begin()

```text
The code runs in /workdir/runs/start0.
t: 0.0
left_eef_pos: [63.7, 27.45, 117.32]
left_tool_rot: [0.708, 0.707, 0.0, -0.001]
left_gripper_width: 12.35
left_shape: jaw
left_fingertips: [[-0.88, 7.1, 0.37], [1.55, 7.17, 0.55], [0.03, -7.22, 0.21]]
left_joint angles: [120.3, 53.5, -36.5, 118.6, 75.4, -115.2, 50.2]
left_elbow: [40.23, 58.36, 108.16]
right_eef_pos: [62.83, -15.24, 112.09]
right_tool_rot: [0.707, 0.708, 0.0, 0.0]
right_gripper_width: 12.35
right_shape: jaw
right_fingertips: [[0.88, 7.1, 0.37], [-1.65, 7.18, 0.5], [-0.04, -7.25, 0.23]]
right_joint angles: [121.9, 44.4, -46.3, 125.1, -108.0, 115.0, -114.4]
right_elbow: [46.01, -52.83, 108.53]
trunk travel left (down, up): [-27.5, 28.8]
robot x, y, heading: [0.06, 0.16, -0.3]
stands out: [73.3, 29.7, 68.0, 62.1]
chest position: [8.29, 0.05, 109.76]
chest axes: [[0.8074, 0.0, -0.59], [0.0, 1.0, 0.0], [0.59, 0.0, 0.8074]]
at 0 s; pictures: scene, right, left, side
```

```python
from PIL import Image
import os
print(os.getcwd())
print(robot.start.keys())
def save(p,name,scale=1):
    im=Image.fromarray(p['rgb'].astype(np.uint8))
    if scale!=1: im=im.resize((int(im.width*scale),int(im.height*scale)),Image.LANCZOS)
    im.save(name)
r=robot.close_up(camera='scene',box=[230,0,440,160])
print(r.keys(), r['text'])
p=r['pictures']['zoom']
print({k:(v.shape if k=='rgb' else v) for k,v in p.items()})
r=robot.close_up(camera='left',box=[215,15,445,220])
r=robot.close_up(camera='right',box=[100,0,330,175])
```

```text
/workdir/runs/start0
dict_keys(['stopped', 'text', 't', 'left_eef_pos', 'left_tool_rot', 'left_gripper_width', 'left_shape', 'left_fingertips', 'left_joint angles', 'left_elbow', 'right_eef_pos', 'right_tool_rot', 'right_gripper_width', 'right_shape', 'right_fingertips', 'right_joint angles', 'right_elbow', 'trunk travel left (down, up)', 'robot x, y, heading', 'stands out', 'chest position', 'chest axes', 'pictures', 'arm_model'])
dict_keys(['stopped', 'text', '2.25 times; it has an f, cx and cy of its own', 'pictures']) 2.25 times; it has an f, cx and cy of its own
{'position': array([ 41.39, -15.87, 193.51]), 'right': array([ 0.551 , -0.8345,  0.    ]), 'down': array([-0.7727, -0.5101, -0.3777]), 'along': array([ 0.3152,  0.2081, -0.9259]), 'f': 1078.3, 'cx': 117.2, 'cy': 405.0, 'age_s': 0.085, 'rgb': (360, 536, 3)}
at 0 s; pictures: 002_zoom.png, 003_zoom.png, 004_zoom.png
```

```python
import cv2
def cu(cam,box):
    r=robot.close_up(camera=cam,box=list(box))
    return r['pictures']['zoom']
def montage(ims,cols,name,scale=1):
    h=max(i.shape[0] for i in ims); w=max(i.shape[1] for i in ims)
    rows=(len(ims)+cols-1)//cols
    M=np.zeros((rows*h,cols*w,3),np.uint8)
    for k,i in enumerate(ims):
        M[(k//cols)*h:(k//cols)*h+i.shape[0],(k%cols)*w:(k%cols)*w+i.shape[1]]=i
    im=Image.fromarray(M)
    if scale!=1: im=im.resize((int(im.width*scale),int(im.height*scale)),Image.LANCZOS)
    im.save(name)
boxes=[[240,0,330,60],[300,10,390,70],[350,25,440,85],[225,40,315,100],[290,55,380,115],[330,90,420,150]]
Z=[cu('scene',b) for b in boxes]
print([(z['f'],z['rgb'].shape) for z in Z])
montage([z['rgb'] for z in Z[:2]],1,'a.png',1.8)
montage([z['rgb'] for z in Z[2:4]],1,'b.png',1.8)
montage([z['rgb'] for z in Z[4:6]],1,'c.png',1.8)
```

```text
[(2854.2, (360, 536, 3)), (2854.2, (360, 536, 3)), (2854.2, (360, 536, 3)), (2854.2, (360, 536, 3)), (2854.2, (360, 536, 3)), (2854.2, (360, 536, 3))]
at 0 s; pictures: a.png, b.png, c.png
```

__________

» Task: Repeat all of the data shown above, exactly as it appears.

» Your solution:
begin()

```text
The code runs in /workdir/runs/start0.
t: 0.0
left_eef_pos: [63.7, 27.45, 117.32]
left_tool_rot: [0.708, 0.707, 0.0, -0.001]
left_gripper_width: 12.35
left_shape: jaw
left_fingertips: [[-0.88, 7.1, 0.37], [1.55, 7.17, 0.55], [0.03, -7.22, 0.21]]
left_joint angles: [120.3, 53.5, -36.5, 118.6, 75.4, -115.2, 50.2]
left_elbow: [40.23, 58.36, 108.16]
right_eef_pos: [62.83, -15.24, 112.09]
right_tool_rot: [0.707, 0.708, 0.0, 0.0]
right_gripper_width: 12.35
right_shape: jaw
right_fingertips: [[0.88, 7.1, 0.37], [-1.65, 7.18, 0.5], [-0.04, -7.25, 0.23]]
right_joint angles: [121.9, 44.4, -46.3, 125.1, -108.0, 115.0, -114.4]
right_elbow: [46.01, -52.83, 108.53]
trunk travel left (down, up): [-27.5, 28.8]
robot x, y, heading: [0.06, 0.16, -0.3]
stands out: [73.3, 29.7, 68.0, 62.1]
chest position: [8.29, 0.05, 109.76]
chest axes: [[0.8074, 0.0, -0.59], [0.0, 1.0, 0.0], [0.59, 0.0, 0.8074]]
at 0 s; pictures: scene, right, left, side
```

```python
from PIL import Image
import os
print(os.getcwd())
print(robot.start.keys())
def save(p,name,scale=1):
    im=Image.fromarray(p['rgb'].astype(np.uint8))
    if scale!=1: im=im.resize((int(im.width*scale),int(im.height*scale)),Image.LANCZOS)
    im.save(name)
r=robot.close_up(camera='scene',box=[230,0,440,160])
print(r.keys(), r['text'])
p=r['pictures']['zoom']
print({k:(v.shape if k=='rgb' else v) for k,v in p.items()})
r=robot.close_up(camera='left',box=[215,15,445,220])
r=robot.close_up(camera='right',box=[100,0,330,175])
```

```text
/workdir/runs/start0
dict_keys(['stopped', 'text', 't', 'left_eef_pos', 'left_tool_rot', 'left_gripper_width', 'left_shape', 'left_fingertips', 'left_joint angles', 'left_elbow', 'right_eef_pos', 'right_tool_rot', 'right_gripper_width', 'right_shape', 'right_fingertips', 'right_joint angles', 'right_elbow', 'trunk travel left (down, up)', 'robot x, y, heading', 'stands out', 'chest position', 'chest axes', 'pictures', 'arm_model'])
dict_keys(['stopped', 'text', '2.25 times; it has an f, cx and cy of its own', 'pictures']) 2.25 times; it has an f, cx and cy of its own
{'position': array([ 41.39, -15.87, 193.51]), 'right': array([ 0.551 , -0.8345,  0.    ]), 'down': array([-0.7727, -0.5101, -0.3777]), 'along': array([ 0.3152,  0.2081, -0.9259]), 'f': 1078.3, 'cx': 117.2, 'cy': 405.0, 'age_s': 0.085, 'rgb': (360, 536, 3)}
at 0 s; pictures: 002_zoom.png, 003_zoom.png, 004_zoom.png
```

```python
import cv2
def cu(cam,box):
    r=robot.close_up(camera=cam,box=list(box))
    return r['pictures']['zoom']
def montage(ims,cols,name,scale=1):
    h=max(i.shape[0] for i in ims); w=max(i.shape[1] for i in ims)
    rows=(len(ims)+cols-1)//cols
    M=np.zeros((rows*h,cols*w,3),np.uint8)
    for k,i in enumerate(ims):
        M[(k//cols)*h:(k//cols)*h+i.shape[0],(k%cols)*w:(k%cols)*w+i.shape[1]]=i
    im=Image.fromarray(M)
    if scale!=1: im=im.resize((int(im.width*scale),int(im.height*scale)),Image.LANCZOS)
    im.save(name)
boxes=[[240,0,330,60],[300,10,390,70],[350,25,440,85],[225,40,315,100],[290,55,380,115],[330,90,420,150]]
Z=[cu('scene',b) for b in boxes]
print([(z['f'],z['rgb'].shape) for z in Z])
montage([z['rgb'] for z in Z[:2]],1,'a.png',1.8)
montage([z['rgb'] for z in Z[2:4]],1,'b.png',1.8)
montage([z['rgb'] for z in Z[4:6]],1,'c.png',1.8)
```

```text
[(2854.2, (360, 536, 3)), (2854.2, (360, 536, 3)), (2854.2, (360, 536, 3)), (2854.2, (360, 536, 3)), (2854.2, (360, 536, 3)), (2854.2, (360, 536, 3))]
at 0 s; pictures: a.png, b.png, c.png
```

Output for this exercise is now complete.